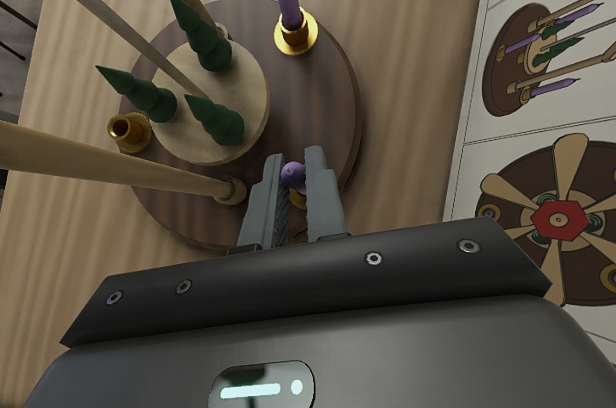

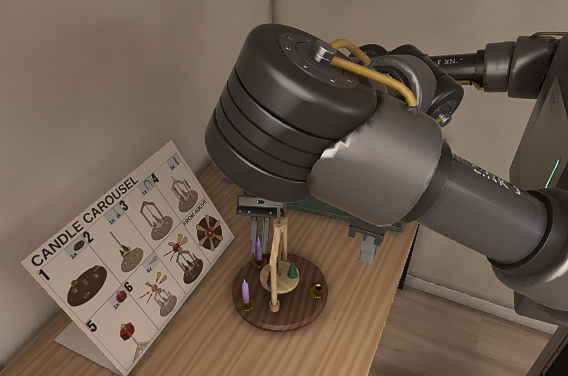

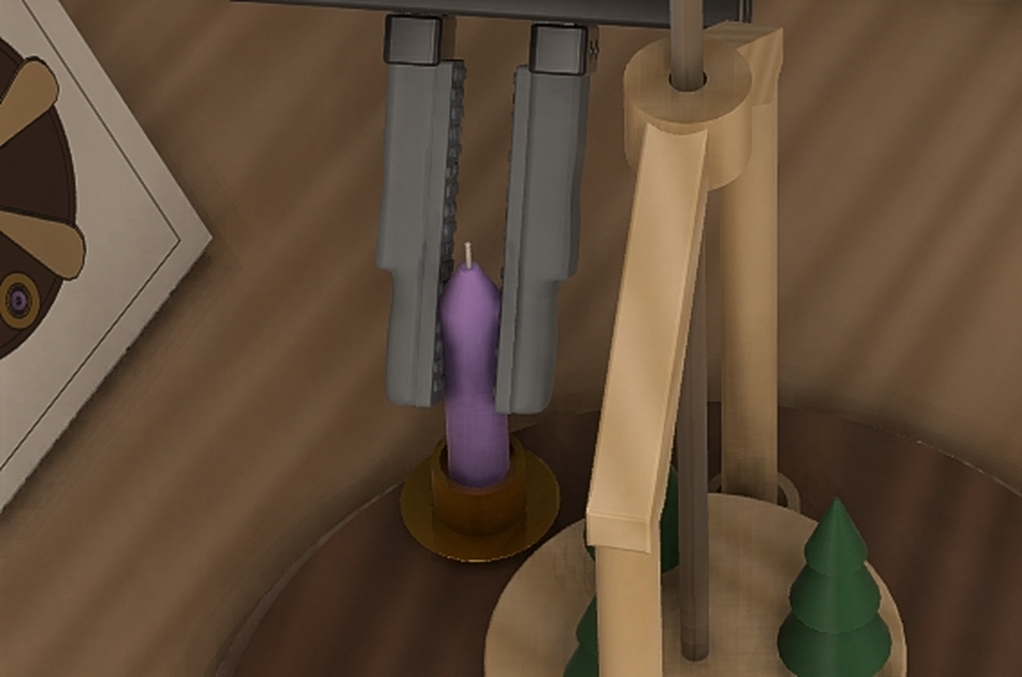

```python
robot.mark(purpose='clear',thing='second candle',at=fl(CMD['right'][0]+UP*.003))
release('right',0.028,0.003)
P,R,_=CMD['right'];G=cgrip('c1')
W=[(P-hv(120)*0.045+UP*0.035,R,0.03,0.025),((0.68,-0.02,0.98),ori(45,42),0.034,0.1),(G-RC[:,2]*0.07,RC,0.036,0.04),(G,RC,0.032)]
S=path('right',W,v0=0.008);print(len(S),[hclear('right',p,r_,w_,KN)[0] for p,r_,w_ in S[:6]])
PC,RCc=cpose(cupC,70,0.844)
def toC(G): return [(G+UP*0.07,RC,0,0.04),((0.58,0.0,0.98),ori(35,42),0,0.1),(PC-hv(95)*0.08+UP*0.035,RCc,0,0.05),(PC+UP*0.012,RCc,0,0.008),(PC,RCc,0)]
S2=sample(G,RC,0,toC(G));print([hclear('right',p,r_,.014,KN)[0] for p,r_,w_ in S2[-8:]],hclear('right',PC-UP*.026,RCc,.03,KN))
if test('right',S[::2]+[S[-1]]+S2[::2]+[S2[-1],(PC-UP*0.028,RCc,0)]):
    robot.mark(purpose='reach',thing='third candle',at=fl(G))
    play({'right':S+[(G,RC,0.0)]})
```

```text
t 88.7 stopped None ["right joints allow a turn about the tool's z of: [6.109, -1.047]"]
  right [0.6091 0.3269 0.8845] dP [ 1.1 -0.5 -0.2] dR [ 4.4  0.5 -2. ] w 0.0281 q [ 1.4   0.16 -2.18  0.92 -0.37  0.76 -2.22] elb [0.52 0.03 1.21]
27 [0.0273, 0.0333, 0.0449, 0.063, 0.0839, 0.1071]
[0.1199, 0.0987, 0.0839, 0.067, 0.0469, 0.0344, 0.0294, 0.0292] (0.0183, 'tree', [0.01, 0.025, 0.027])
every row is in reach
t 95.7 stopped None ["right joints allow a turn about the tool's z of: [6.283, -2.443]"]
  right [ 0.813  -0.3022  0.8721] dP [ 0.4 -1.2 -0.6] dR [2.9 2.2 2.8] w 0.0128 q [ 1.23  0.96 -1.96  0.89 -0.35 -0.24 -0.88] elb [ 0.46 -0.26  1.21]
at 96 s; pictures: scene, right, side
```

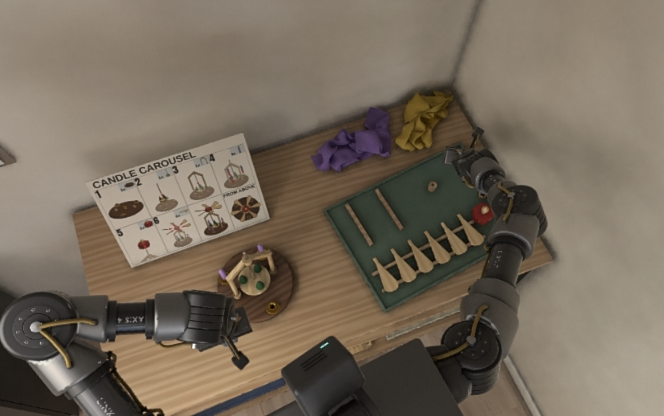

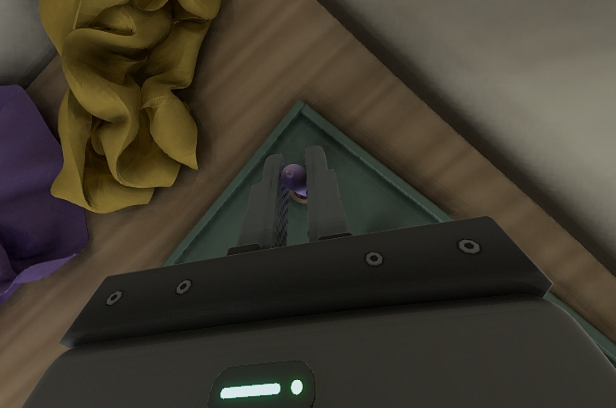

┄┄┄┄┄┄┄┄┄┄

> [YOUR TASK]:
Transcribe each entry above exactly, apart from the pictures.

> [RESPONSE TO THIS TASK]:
```python
robot.mark(purpose='clear',thing='second candle',at=fl(CMD['right'][0]+UP*.003))
release('right',0.028,0.003)
P,R,_=CMD['right'];G=cgrip('c1')
W=[(P-hv(120)*0.045+UP*0.035,R,0.03,0.025),((0.68,-0.02,0.98),ori(45,42),0.034,0.1),(G-RC[:,2]*0.07,RC,0.036,0.04),(G,RC,0.032)]
S=path('right',W,v0=0.008);print(len(S),[hclear('right',p,r_,w_,KN)[0] for p,r_,w_ in S[:6]])
PC,RCc=cpose(cupC,70,0.844)
def toC(G): return [(G+UP*0.07,RC,0,0.04),((0.58,0.0,0.98),ori(35,42),0,0.1),(PC-hv(95)*0.08+UP*0.035,RCc,0,0.05),(PC+UP*0.012,RCc,0,0.008),(PC,RCc,0)]
S2=sample(G,RC,0,toC(G));print([hclear('right',p,r_,.014,KN)[0] for p,r_,w_ in S2[-8:]],hclear('right',PC-UP*.026,RCc,.03,KN))
if test('right',S[::2]+[S[-1]]+S2[::2]+[S2[-1],(PC-UP*0.028,RCc,0)]):
    robot.mark(purpose='reach',thing='third candle',at=fl(G))
    play({'right':S+[(G,RC,0.0)]})
```

```text
t 88.7 stopped None ["right joints allow a turn about the tool's z of: [6.109, -1.047]"]
  right [0.6091 0.3269 0.8845] dP [ 1.1 -0.5 -0.2] dR [ 4.4  0.5 -2. ] w 0.0281 q [ 1.4   0.16 -2.18  0.92 -0.37  0.76 -2.22] elb [0.52 0.03 1.21]
27 [0.0273, 0.0333, 0.0449, 0.063, 0.0839, 0.1071]
[0.1199, 0.0987, 0.0839, 0.067, 0.0469, 0.0344, 0.0294, 0.0292] (0.0183, 'tree', [0.01, 0.025, 0.027])
every row is in reach
t 95.7 stopped None ["right joints allow a turn about the tool's z of: [6.283, -2.443]"]
  right [ 0.813  -0.3022  0.8721] dP [ 0.4 -1.2 -0.6] dR [2.9 2.2 2.8] w 0.0128 q [ 1.23  0.96 -1.96  0.89 -0.35 -0.24 -0.88] elb [ 0.46 -0.26  1.21]
at 96 s; pictures: scene, right, side
```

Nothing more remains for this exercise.